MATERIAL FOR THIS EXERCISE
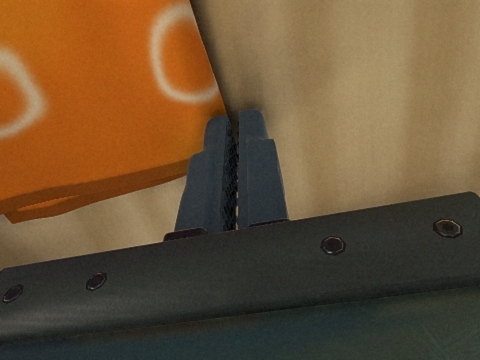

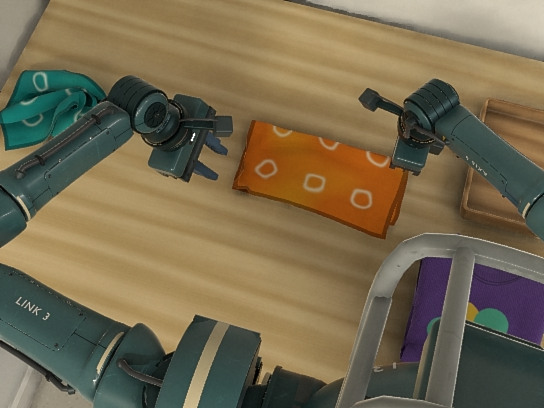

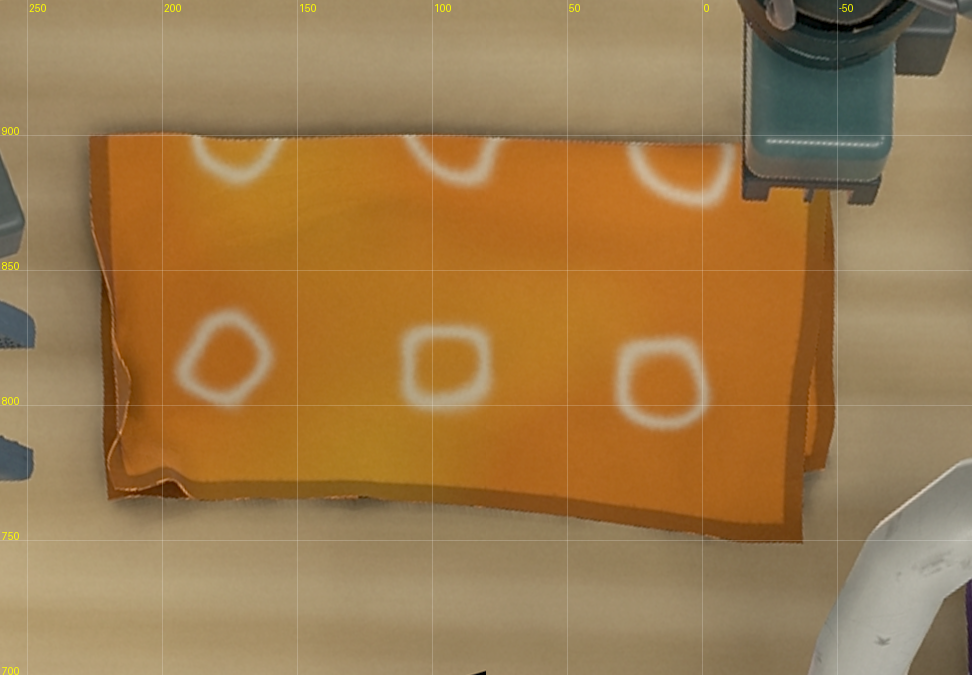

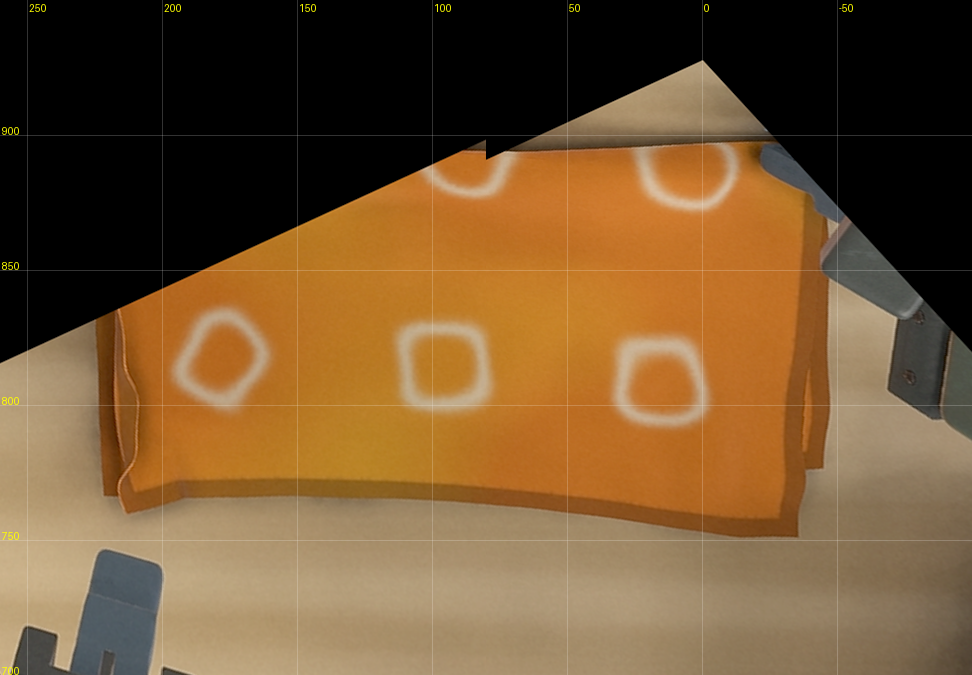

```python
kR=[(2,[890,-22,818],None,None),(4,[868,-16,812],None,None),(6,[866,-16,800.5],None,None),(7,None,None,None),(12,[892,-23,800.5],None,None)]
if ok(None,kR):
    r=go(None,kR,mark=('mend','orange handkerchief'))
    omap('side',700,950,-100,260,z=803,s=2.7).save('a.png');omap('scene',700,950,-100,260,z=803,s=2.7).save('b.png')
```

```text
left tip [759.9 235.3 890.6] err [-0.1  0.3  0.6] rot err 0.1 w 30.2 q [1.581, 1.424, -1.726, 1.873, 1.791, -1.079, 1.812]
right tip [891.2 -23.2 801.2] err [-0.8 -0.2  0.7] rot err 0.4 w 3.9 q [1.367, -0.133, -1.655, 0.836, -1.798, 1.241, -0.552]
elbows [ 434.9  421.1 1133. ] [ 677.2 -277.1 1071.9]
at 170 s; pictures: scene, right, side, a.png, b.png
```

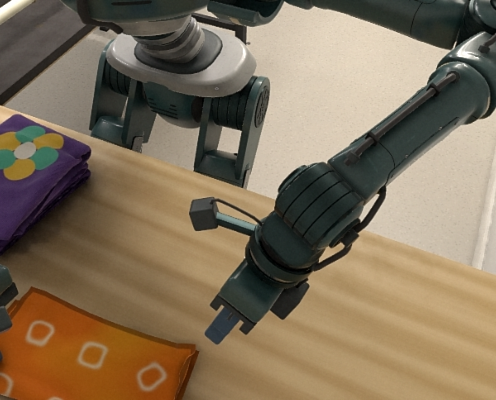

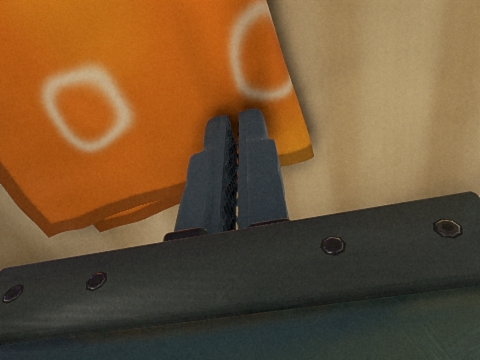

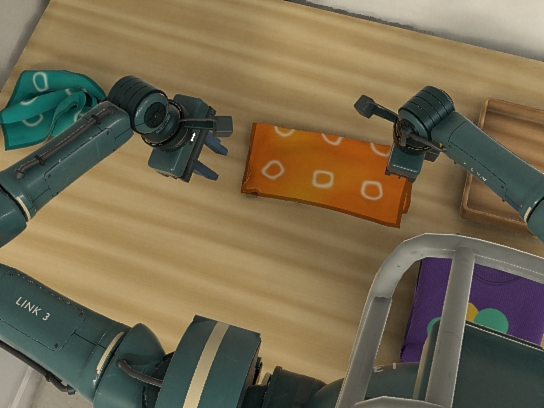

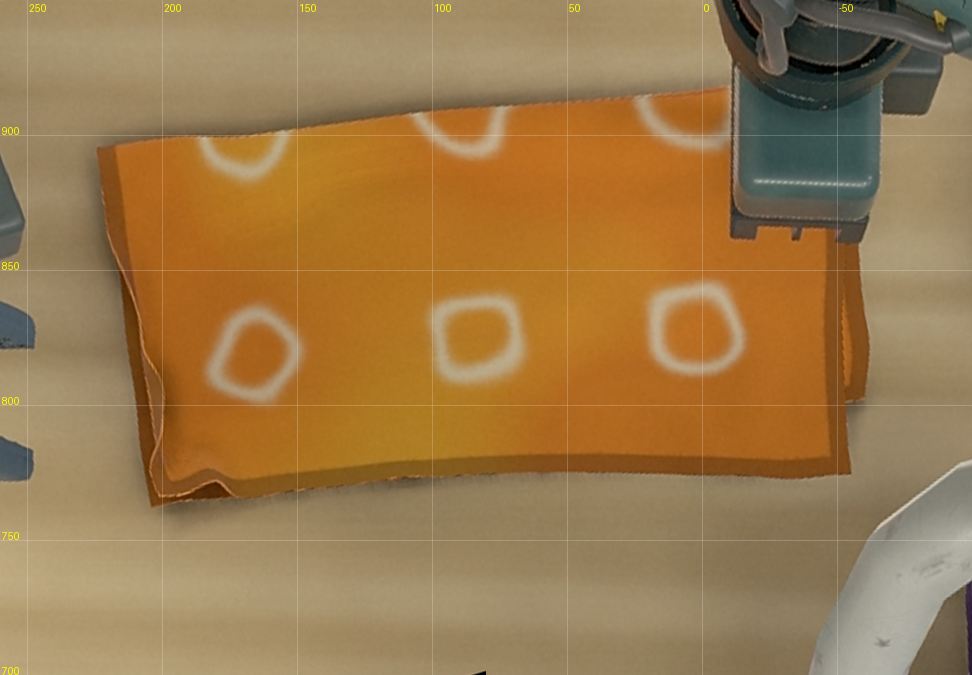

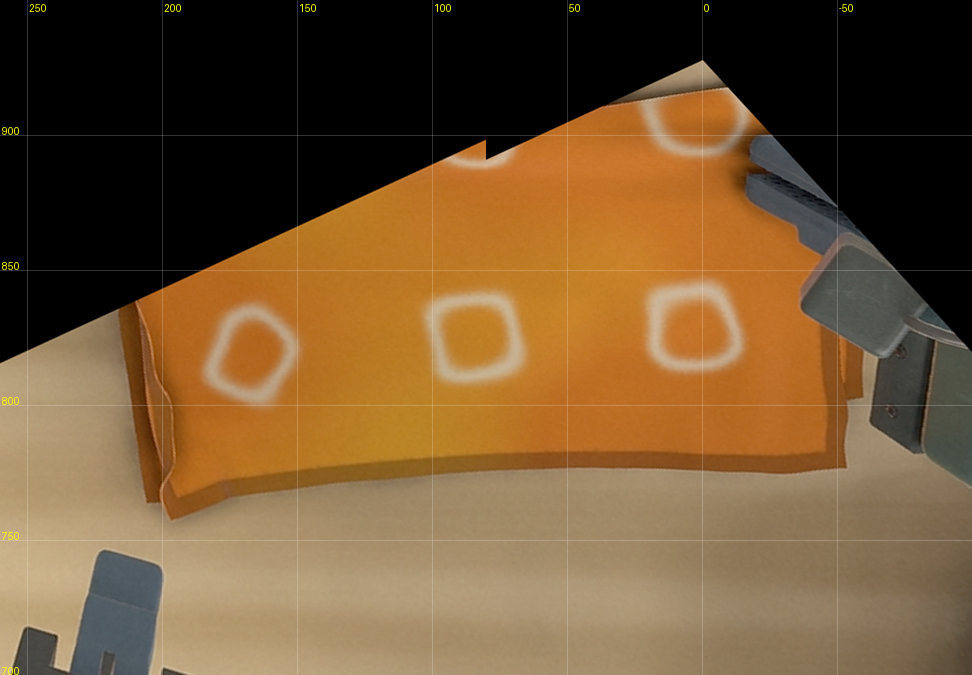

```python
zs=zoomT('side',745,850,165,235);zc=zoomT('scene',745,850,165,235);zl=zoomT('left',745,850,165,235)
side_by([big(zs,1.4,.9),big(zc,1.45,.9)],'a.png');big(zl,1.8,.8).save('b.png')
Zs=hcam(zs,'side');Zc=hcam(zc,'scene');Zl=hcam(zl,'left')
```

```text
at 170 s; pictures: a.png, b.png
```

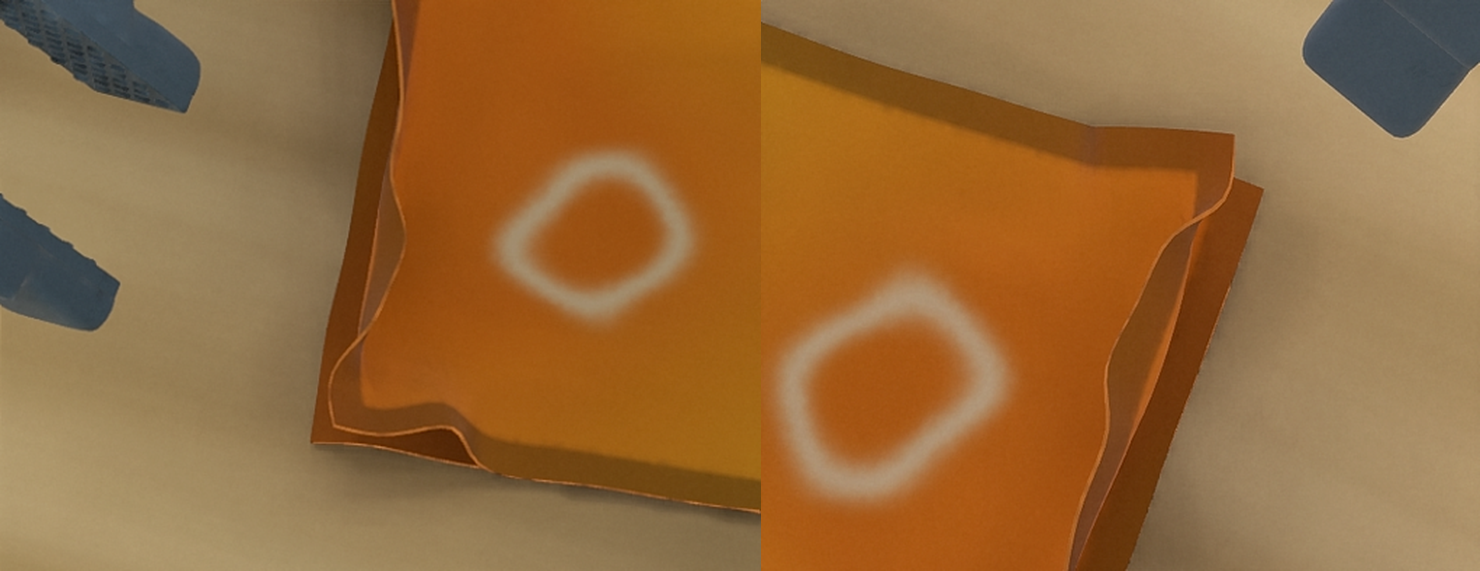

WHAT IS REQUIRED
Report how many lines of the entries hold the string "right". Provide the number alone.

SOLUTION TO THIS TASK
2